Was his face soft? Lean or strong? Did he have the strong prominent nose of a Greek God? The dark brows of a Sicilian? Maybe he had the blue eyes of a California surfer… I wondered if he was bearded… clean-shaven, maybe. Did he grow a goatee? Or did he possess that distinctive stubble, that fine sheet of facial hair that drove women wild, that pricked so pleasurably when touched beneath the fingers, along the cheek… between the legs…

I tapped the edge of my pen between my teeth, considering the possibilities.

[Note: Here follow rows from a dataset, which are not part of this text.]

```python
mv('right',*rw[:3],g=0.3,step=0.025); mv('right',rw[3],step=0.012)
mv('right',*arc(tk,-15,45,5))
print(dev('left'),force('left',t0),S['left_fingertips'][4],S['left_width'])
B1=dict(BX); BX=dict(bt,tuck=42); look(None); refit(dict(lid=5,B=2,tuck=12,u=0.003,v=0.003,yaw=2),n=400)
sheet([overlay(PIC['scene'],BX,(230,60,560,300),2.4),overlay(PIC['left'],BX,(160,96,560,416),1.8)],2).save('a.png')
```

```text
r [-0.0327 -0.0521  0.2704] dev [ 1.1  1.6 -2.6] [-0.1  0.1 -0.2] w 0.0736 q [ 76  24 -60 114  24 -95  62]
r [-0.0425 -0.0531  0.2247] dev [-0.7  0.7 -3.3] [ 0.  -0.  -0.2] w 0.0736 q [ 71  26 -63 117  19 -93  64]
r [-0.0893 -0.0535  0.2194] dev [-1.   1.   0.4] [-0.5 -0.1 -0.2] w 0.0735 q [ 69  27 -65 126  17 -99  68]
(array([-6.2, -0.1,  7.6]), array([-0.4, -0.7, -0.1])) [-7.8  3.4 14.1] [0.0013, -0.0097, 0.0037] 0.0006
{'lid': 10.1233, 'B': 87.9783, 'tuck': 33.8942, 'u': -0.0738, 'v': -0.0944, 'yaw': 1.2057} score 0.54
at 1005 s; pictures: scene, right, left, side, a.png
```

Toenails finally dry, now finished with my lunchtime tasks, I slipped my feet back into my tall heels, strutting to the office. I was still in the middle of my daydream about Brendon Foxx’s face when a far-away screeching shattered the fantasy, making me stumble on my feet as an alarm overhead flashed bright lights just as my elevator reached the office floor. The blaring grew louder as Laney stormed into the hallway, her face frantic, her hands moving fast as she shooed me towards the stairs.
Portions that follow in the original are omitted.